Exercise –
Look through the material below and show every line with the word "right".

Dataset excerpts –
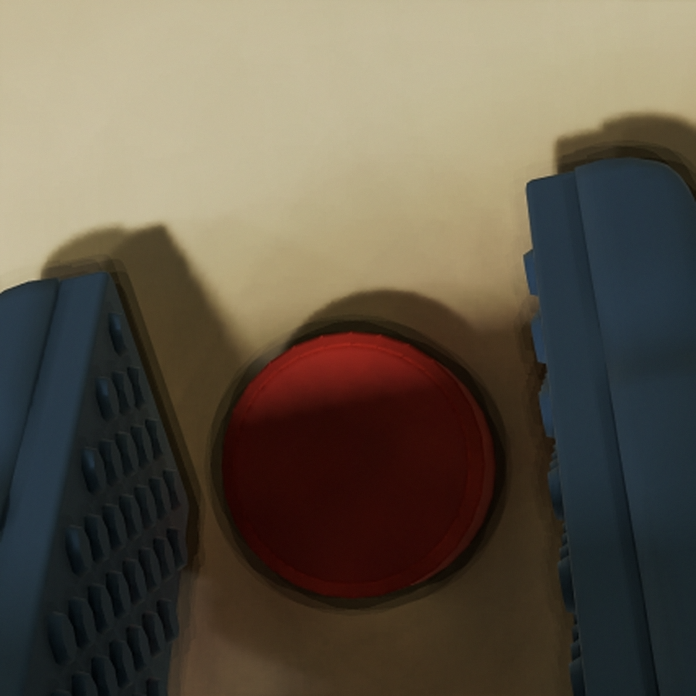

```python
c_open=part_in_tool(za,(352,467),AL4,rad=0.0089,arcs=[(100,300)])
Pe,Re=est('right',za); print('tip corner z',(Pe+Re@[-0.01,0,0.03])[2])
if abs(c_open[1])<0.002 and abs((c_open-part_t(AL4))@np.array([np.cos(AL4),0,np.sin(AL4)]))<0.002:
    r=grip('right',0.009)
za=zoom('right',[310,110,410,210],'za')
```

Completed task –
Pe,Re=est('right',za); print('tip corner z',(Pe+Re@[-0.01,0,0.03])[2])
    r=grip('right',0.009)
za=zoom('right',[310,110,410,210],'za')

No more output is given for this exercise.